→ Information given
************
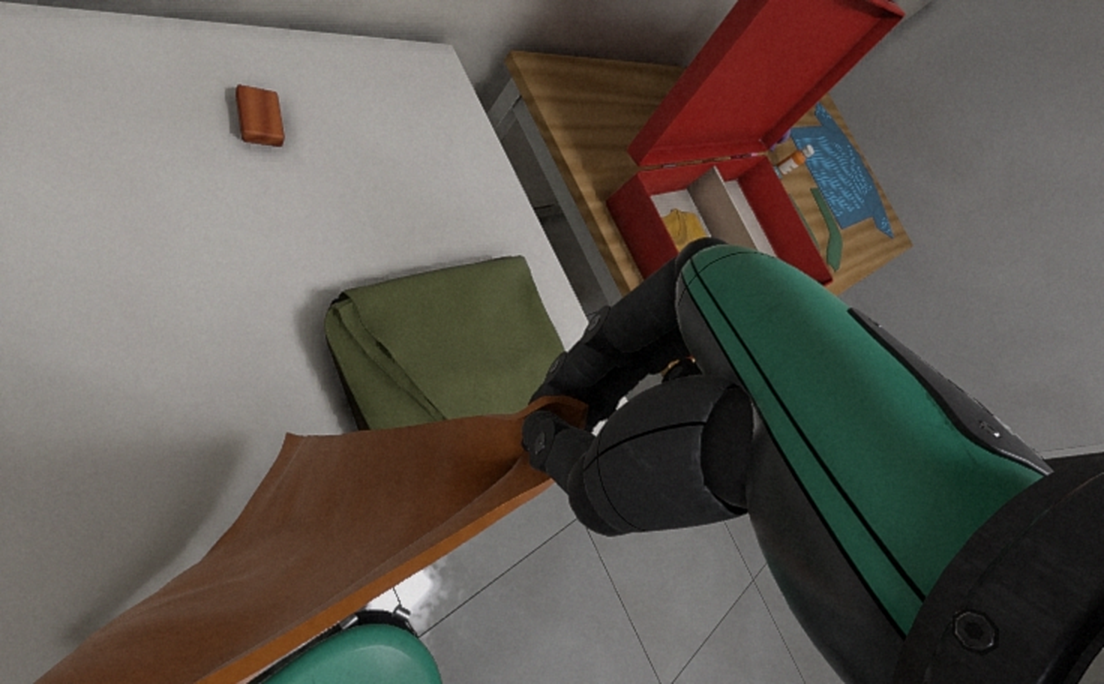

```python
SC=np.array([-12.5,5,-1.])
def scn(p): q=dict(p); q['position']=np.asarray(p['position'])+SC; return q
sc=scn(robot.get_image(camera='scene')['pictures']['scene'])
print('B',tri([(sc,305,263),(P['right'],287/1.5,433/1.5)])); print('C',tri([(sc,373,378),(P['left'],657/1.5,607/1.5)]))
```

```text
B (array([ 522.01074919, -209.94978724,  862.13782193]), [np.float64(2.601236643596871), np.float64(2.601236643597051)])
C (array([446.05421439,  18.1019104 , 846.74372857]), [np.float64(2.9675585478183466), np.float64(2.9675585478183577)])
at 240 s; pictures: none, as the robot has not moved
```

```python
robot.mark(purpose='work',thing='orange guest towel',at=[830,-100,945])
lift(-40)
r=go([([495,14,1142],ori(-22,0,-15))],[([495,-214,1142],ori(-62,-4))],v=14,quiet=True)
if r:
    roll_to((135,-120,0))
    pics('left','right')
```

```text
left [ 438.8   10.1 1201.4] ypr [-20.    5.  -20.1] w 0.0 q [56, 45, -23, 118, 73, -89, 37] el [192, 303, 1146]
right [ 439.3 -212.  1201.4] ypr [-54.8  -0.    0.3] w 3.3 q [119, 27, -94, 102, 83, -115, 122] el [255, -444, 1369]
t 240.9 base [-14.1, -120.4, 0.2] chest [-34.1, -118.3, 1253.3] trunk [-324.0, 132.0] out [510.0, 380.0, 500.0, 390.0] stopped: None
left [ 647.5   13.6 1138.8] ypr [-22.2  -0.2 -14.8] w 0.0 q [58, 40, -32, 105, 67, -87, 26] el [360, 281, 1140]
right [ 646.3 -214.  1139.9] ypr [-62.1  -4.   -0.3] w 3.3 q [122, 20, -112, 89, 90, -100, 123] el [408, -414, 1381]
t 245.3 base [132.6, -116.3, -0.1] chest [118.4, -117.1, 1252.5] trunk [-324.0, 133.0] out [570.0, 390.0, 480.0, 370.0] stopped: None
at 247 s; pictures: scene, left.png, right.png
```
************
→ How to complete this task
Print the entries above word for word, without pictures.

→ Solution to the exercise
```python
SC=np.array([-12.5,5,-1.])
def scn(p): q=dict(p); q['position']=np.asarray(p['position'])+SC; return q
sc=scn(robot.get_image(camera='scene')['pictures']['scene'])
print('B',tri([(sc,305,263),(P['right'],287/1.5,433/1.5)])); print('C',tri([(sc,373,378),(P['left'],657/1.5,607/1.5)]))
```

```text
B (array([ 522.01074919, -209.94978724,  862.13782193]), [np.float64(2.601236643596871), np.float64(2.601236643597051)])
C (array([446.05421439,  18.1019104 , 846.74372857]), [np.float64(2.9675585478183466), np.float64(2.9675585478183577)])
at 240 s; pictures: none, as the robot has not moved
```

```python
robot.mark(purpose='work',thing='orange guest towel',at=[830,-100,945])
lift(-40)
r=go([([495,14,1142],ori(-22,0,-15))],[([495,-214,1142],ori(-62,-4))],v=14,quiet=True)
if r:
    roll_to((135,-120,0))
    pics('left','right')
```

```text
left [ 438.8   10.1 1201.4] ypr [-20.    5.  -20.1] w 0.0 q [56, 45, -23, 118, 73, -89, 37] el [192, 303, 1146]
right [ 439.3 -212.  1201.4] ypr [-54.8  -0.    0.3] w 3.3 q [119, 27, -94, 102, 83, -115, 122] el [255, -444, 1369]
t 240.9 base [-14.1, -120.4, 0.2] chest [-34.1, -118.3, 1253.3] trunk [-324.0, 132.0] out [510.0, 380.0, 500.0, 390.0] stopped: None
left [ 647.5   13.6 1138.8] ypr [-22.2  -0.2 -14.8] w 0.0 q [58, 40, -32, 105, 67, -87, 26] el [360, 281, 1140]
right [ 646.3 -214.  1139.9] ypr [-62.1  -4.   -0.3] w 3.3 q [122, 20, -112, 89, 90, -100, 123] el [408, -414, 1381]
t 245.3 base [132.6, -116.3, -0.1] chest [118.4, -117.1, 1252.5] trunk [-324.0, 133.0] out [570.0, 390.0, 480.0, 370.0] stopped: None
at 247 s; pictures: scene, left.png, right.png
```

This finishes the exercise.